Aquelas duas palavras rosnadas por Kankuro mal pareceram que saíram de sua boca e seu corpo tremia em pura adrenalina e ira ao encurtar a distância entre ele e o irmão, empurrando quem estivesse na frente até que seus punhos cerrados encontraram o rosto de Gaara com mais violência do que antes. Naqueles instantes, pouco lhe importava os dedos intrometidos de quem tentava separá-los, os gritos desconexos ou o barulho de algumas armas sendo destravadas.

Joelhadas e socos foram trocados com brutalidade, Gaara se jogou contra o irmão na esperança de derrubá-lo a tempo, antes que sua cabeça começasse a girar rápido demais e o ardor no nariz explodisse outra vez; o corpo todo de Kankuro começava a reclamar pelo esforço repentino e sua respiração ficou mais ofegante quando sentiu que era empurrado e derrubado. A pressão dos dedos de Gaara sobre o pescoço de Kankuro era maior do que ele próprio previra e assistiu o sangue começar a se concentrar num ponto do rosto do irmão.

Parecia que para o ruivo o mundo girou bem devagar, quase cintilava em câmera lenta enquanto assistia o fôlego ameaçar abandonar seu irmão em definitivo. Quase. Seu olhar estava focado, vidrado na forma como a respiração de Kankuro começava a ficar mais forçada, mais lenta e como suas narinas trabalhavam mais rápidas em busca de ar. Quase.

Então seus dedos foram abruptamente arrancados dali.

Com igual violência e brutalidade, Sakura se aproximou e enfiou as unhas no couro cabeludo dele, forçando-o a erguer as mãos e tentar afastá-la – ela manteve as unhas ali e puxou-o com o máximo de força que possui. Kankuro rolou para o lado, as mãos pararam na garganta rapidamente e a tosse seca, machucando-a no processo, parecia um silvo aliviado de um animal ferido. Shikamaru e Sasuke puxaram Kankuro pelos ombros e Karin se aproximava com a arma em punho.

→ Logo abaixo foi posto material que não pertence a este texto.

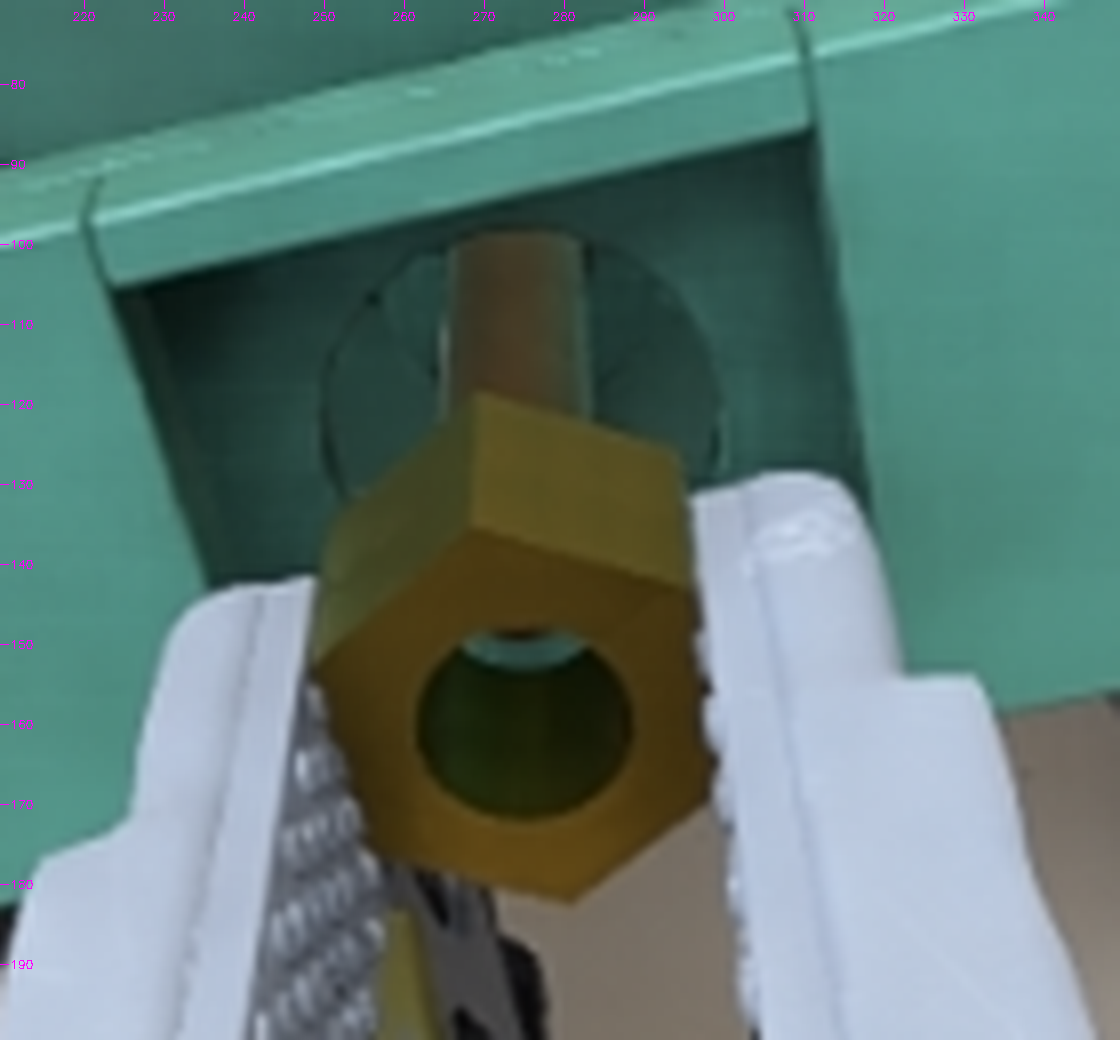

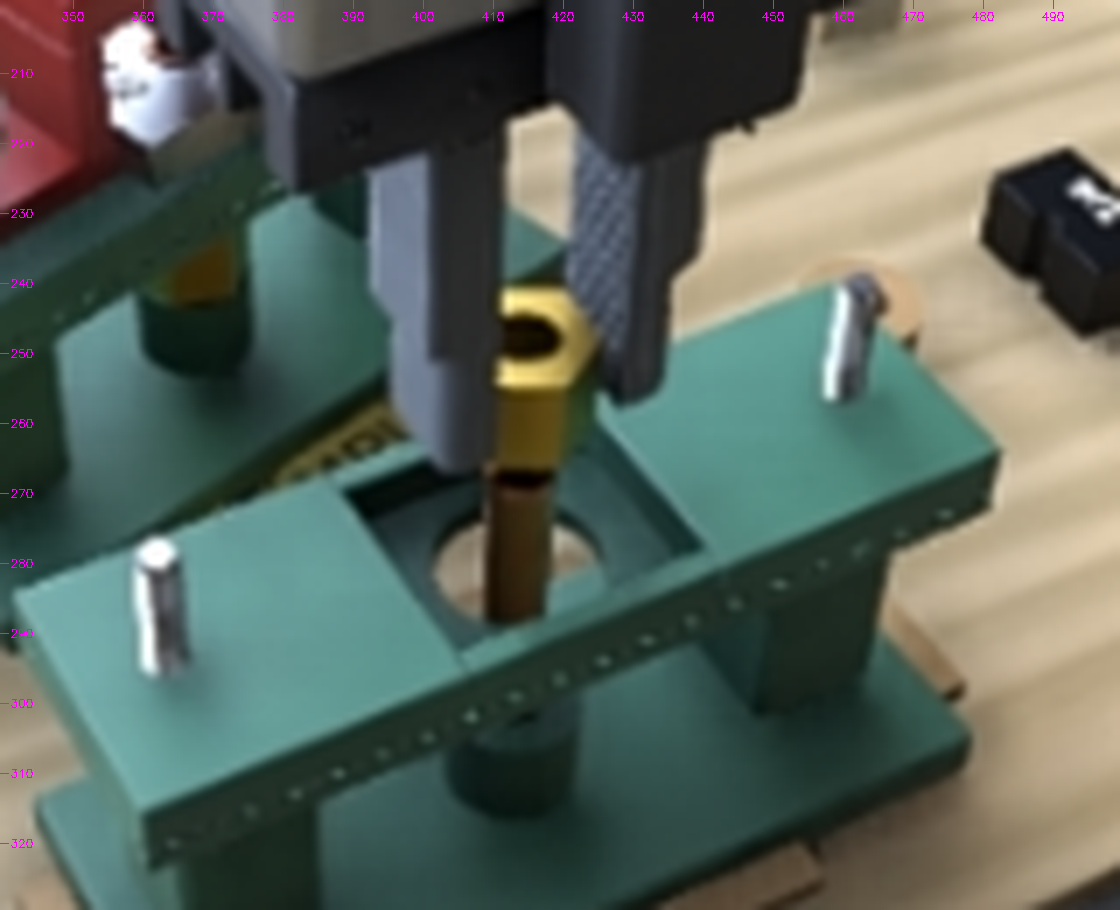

Ela mirou na direção da cabeça de Gaara enquanto Sakura sacava a própria arma e apontava-a contra a nuca do ruivo.

— Eu quero que você faça algo estúpido pra que eu enfie uma bala no seu crânio. Então, por favor, por favor, seja um idiota de novo... — o sorriso torto de Karin era tão sincero quanto suas palavras, seu dedo alcançou o gatilho e ela encarou os dois irmãos. — Espero que vocês tenham se estapeado o suficiente por hoje meninas... Vamos deixar o resto da emoção com os infectados, sim?

O silêncio que se instalou era incômodo, os olhares vidrados e ensandecidos de Gaara e Kankuro esclareciam que haveria mais emoção até que um deles parasse de respirar por completo ou engasgasse no próprio sangue enquanto isso.

— Vamos rodar um pouco, seus putos. Temos muito a fazer — Karin afirmou enquanto encarava os demais rapidamente e retornava sua atenção à Gaara. — Quem te colocou no comando, sua vadia louca?, você ia dizer isso, não ia? Então meu chapa, eu fiz isso e não me importo nem um pouco em te mostrar como eu sou uma vadia louca pra enfiar uma bala no seu rabo branquelo se você tentar agarrar aquele garotão ali — apontou para Kankuro rapidamente com a arma e depois direcionou-a ao ruivo.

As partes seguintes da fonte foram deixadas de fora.